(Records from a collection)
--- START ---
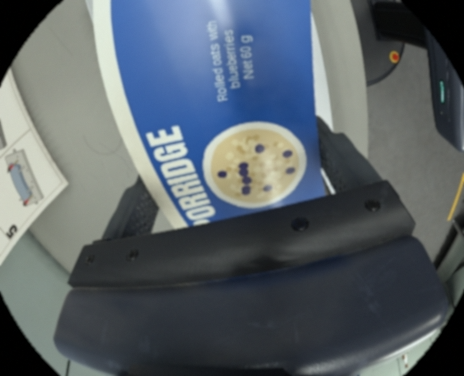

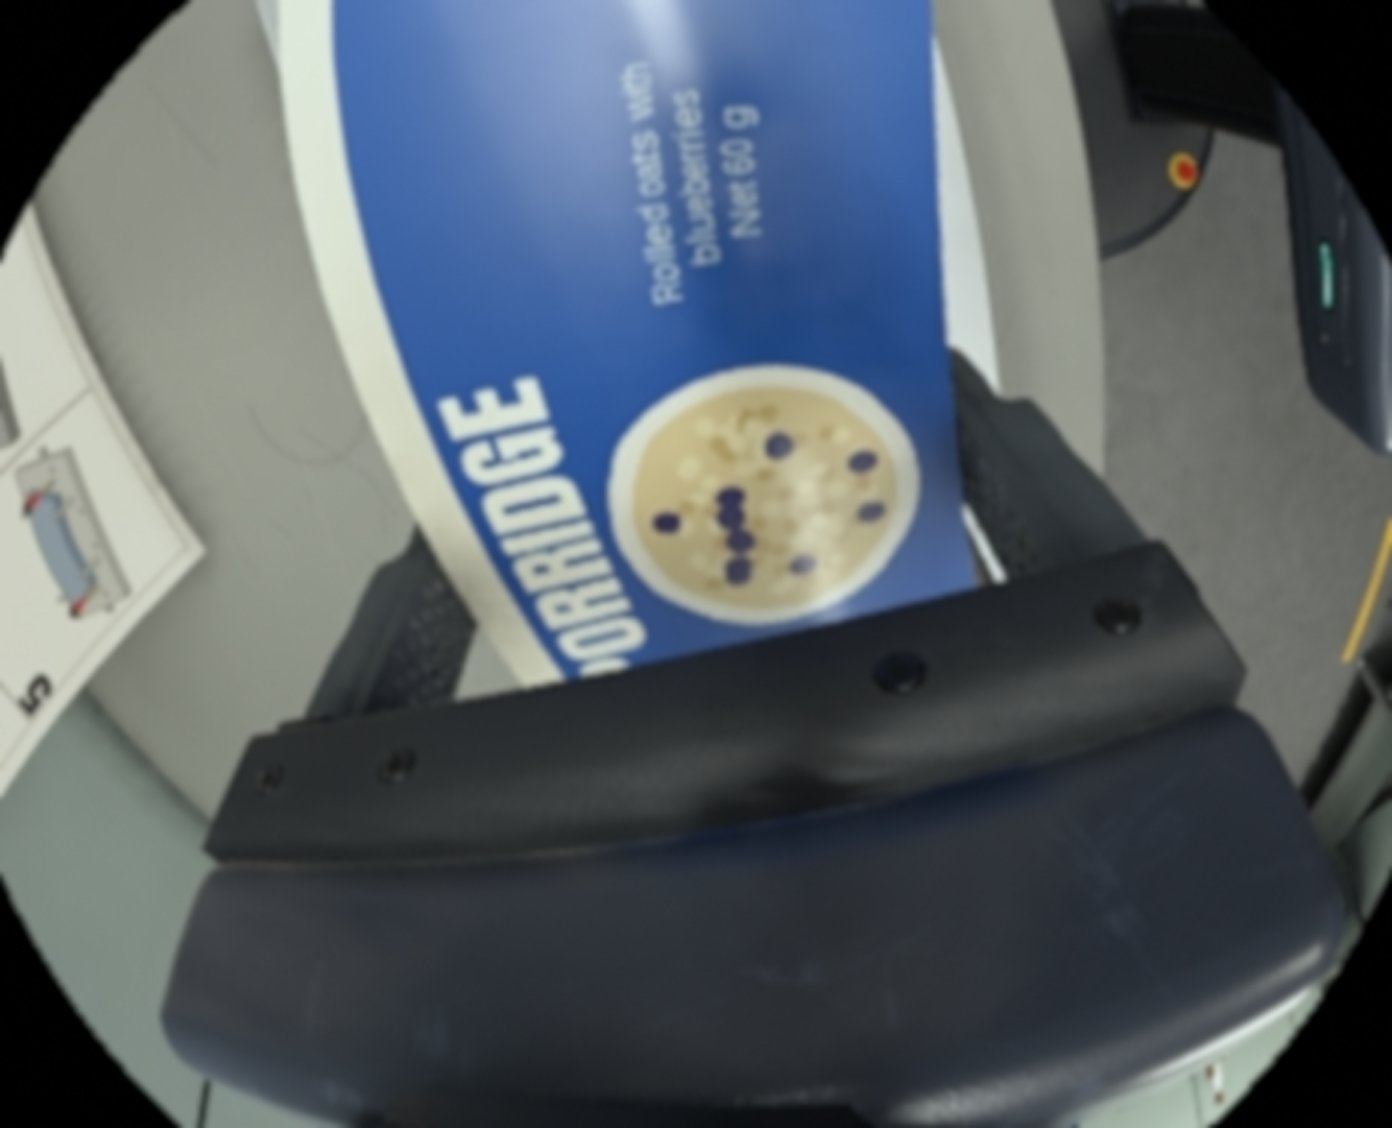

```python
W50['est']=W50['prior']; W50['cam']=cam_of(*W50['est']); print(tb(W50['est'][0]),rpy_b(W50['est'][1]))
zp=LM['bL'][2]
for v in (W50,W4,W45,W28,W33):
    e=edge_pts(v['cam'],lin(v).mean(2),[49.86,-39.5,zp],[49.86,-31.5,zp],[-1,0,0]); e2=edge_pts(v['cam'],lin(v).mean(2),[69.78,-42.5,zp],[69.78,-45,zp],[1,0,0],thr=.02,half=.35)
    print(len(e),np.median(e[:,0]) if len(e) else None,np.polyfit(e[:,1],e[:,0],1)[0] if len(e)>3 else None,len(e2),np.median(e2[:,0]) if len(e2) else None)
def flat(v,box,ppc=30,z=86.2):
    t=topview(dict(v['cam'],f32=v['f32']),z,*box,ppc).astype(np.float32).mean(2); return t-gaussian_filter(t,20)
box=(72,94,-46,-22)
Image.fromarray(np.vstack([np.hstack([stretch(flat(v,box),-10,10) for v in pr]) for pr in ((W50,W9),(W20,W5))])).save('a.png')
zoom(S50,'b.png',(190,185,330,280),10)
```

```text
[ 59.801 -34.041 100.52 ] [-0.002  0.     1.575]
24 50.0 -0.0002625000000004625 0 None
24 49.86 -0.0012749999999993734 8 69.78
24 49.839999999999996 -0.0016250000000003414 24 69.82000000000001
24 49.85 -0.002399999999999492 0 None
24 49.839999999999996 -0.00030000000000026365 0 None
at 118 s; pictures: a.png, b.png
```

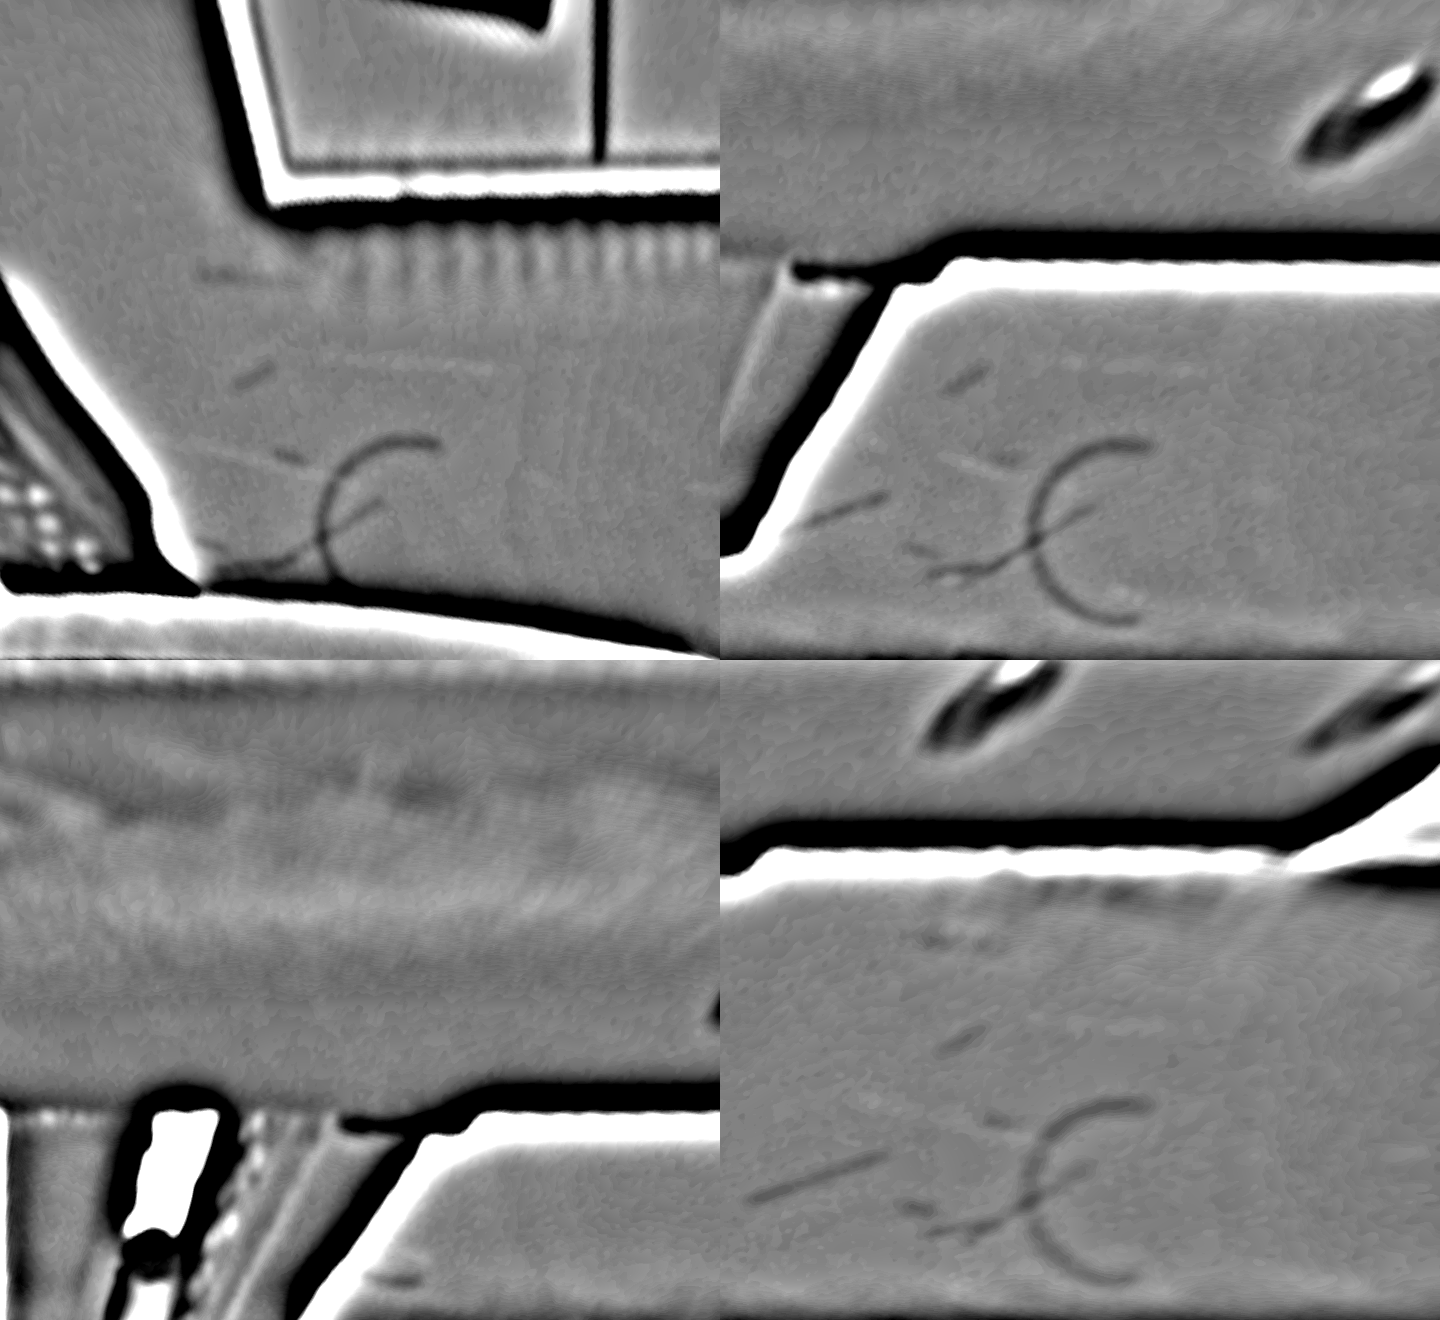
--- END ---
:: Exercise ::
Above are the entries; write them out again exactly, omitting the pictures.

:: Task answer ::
```python
W50['est']=W50['prior']; W50['cam']=cam_of(*W50['est']); print(tb(W50['est'][0]),rpy_b(W50['est'][1]))
zp=LM['bL'][2]
for v in (W50,W4,W45,W28,W33):
    e=edge_pts(v['cam'],lin(v).mean(2),[49.86,-39.5,zp],[49.86,-31.5,zp],[-1,0,0]); e2=edge_pts(v['cam'],lin(v).mean(2),[69.78,-42.5,zp],[69.78,-45,zp],[1,0,0],thr=.02,half=.35)
    print(len(e),np.median(e[:,0]) if len(e) else None,np.polyfit(e[:,1],e[:,0],1)[0] if len(e)>3 else None,len(e2),np.median(e2[:,0]) if len(e2) else None)
def flat(v,box,ppc=30,z=86.2):
    t=topview(dict(v['cam'],f32=v['f32']),z,*box,ppc).astype(np.float32).mean(2); return t-gaussian_filter(t,20)
box=(72,94,-46,-22)
Image.fromarray(np.vstack([np.hstack([stretch(flat(v,box),-10,10) for v in pr]) for pr in ((W50,W9),(W20,W5))])).save('a.png')
zoom(S50,'b.png',(190,185,330,280),10)
```

```text
[ 59.801 -34.041 100.52 ] [-0.002  0.     1.575]
24 50.0 -0.0002625000000004625 0 None
24 49.86 -0.0012749999999993734 8 69.78
24 49.839999999999996 -0.0016250000000003414 24 69.82000000000001
24 49.85 -0.002399999999999492 0 None
24 49.839999999999996 -0.00030000000000026365 0 None
at 118 s; pictures: a.png, b.png
```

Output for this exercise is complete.